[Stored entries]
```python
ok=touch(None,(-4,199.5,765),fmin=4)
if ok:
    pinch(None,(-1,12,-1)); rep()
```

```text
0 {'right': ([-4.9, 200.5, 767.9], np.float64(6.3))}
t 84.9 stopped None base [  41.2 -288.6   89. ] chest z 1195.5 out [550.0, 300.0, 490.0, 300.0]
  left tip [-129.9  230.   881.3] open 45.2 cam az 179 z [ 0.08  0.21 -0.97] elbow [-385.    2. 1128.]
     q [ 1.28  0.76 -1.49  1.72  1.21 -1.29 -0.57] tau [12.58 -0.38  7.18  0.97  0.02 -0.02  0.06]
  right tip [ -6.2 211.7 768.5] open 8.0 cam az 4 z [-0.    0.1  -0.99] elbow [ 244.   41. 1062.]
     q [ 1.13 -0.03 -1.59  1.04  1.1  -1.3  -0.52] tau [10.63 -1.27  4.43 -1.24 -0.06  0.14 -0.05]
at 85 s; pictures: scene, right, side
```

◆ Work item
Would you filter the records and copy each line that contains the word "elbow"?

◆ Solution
  left tip [-129.9  230.   881.3] open 45.2 cam az 179 z [ 0.08  0.21 -0.97] elbow [-385.    2. 1128.]
  right tip [ -6.2 211.7 768.5] open 8.0 cam az 4 z [-0.    0.1  -0.99] elbow [ 244.   41. 1062.]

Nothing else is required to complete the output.